Others: “Future Miss Brazil,” “Future bride” and “Princess in training.” And if these stereotypes aren’t enough, there are options that engage in precocious body-shaming: “Does this diaper make my butt look big?” But this problem is not unique to Brazil. In 2015, the Spanish clothing retailer Zara introduced girls’ onesies with the inscription “Pretty and Perfect: It’s what daddy said,” while the counterpart boy’s version read “Cool and Clever: It’s what mummy said.” The year before, a chain of supermarkets in Spain had to apologise and stop selling baby’s clothes with the inscriptions “Intelligent as daddy” (for boys) and “Pretty as mommy” (for girls).

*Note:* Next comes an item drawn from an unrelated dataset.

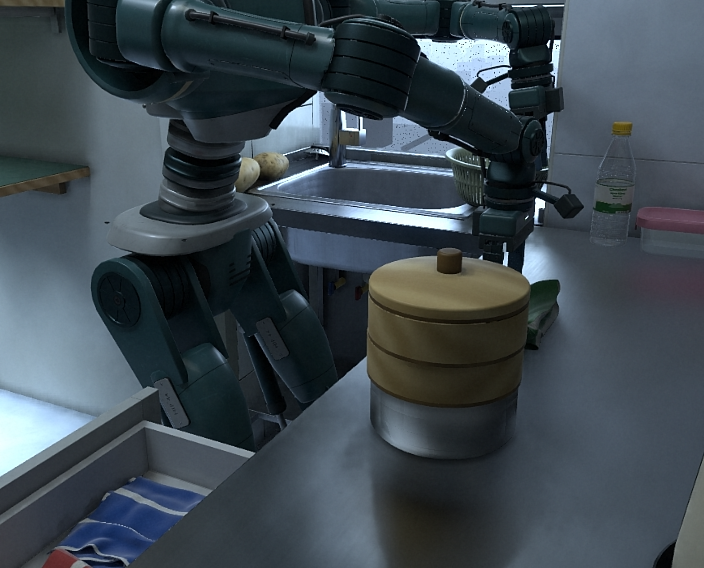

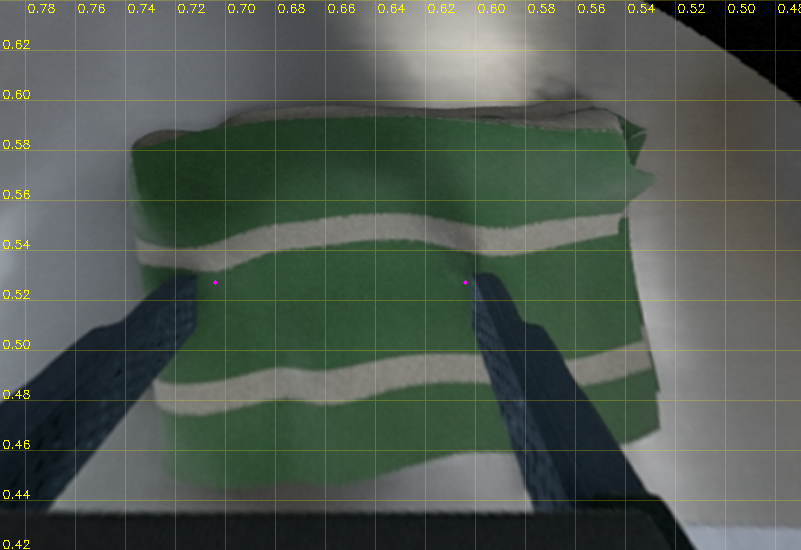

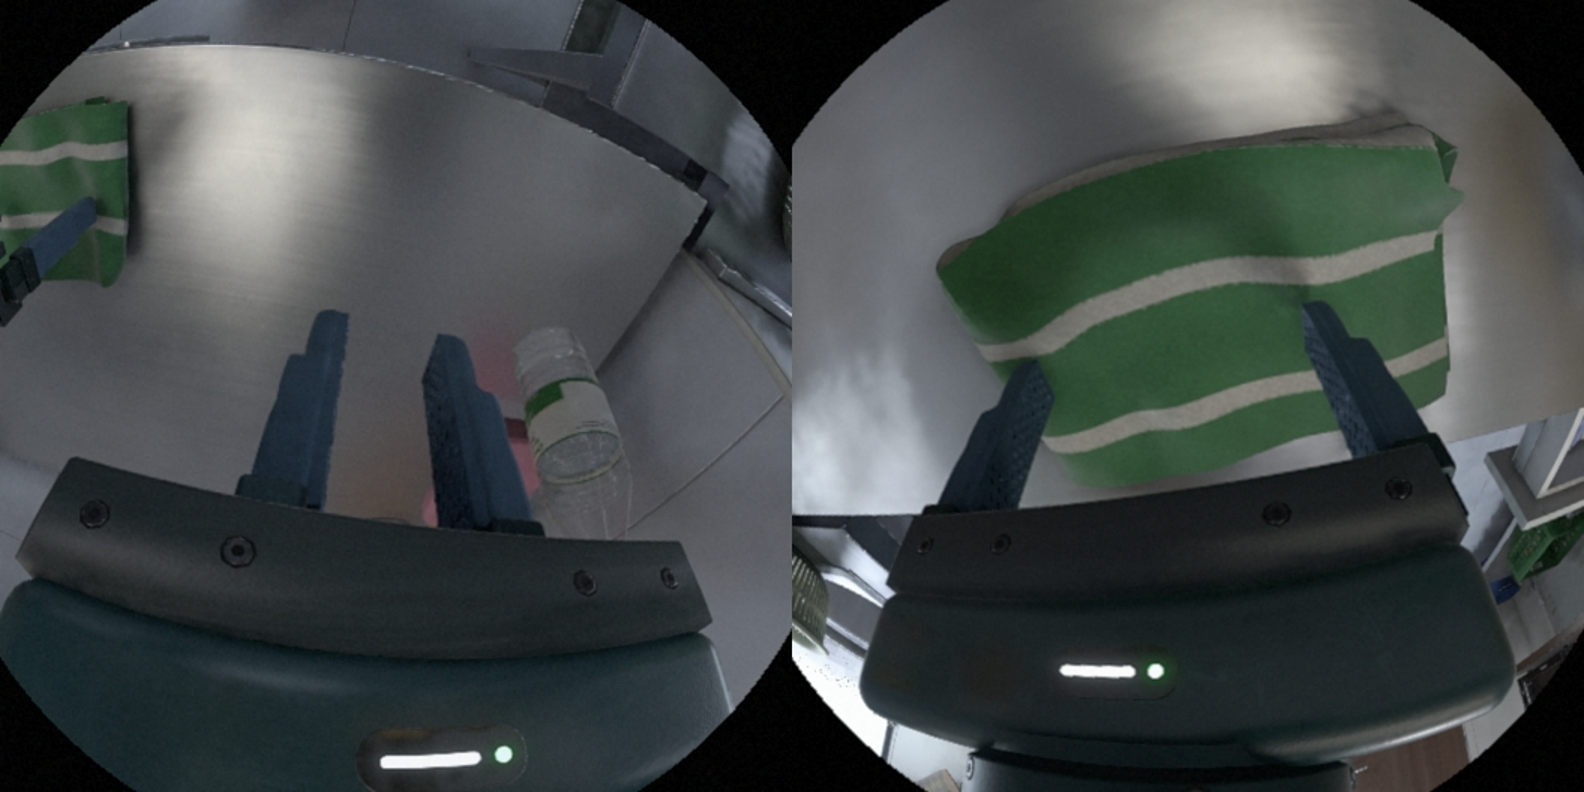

Lest North America start feeling smug, that same year, Target got in trouble for selling in its Canadian stores a set of boy’s pajamas bearing the words “Future Man of Steel.” The girl version said, “I only date heroes.” So you see, Alves, we are already deep in a world of baby girls who must grow up to be pretty princesses and wives, and boys dressed in blue who must grow up to date as many of these princesses as possible. Those princes and princesses get to go on to a future of unequal pay, domestic violence, sexual assault, rape, femicide, homophobia and transphobia. So by all means, call your daughter a princess. Truly, no one is stopping you.
It is sad, however, that while you are busy telling children who and what they should be, so many very real forces are conspiring within our country to stop them from safely growing up to be who they truly are, and that you seem so uninterested in doing anything about these instead.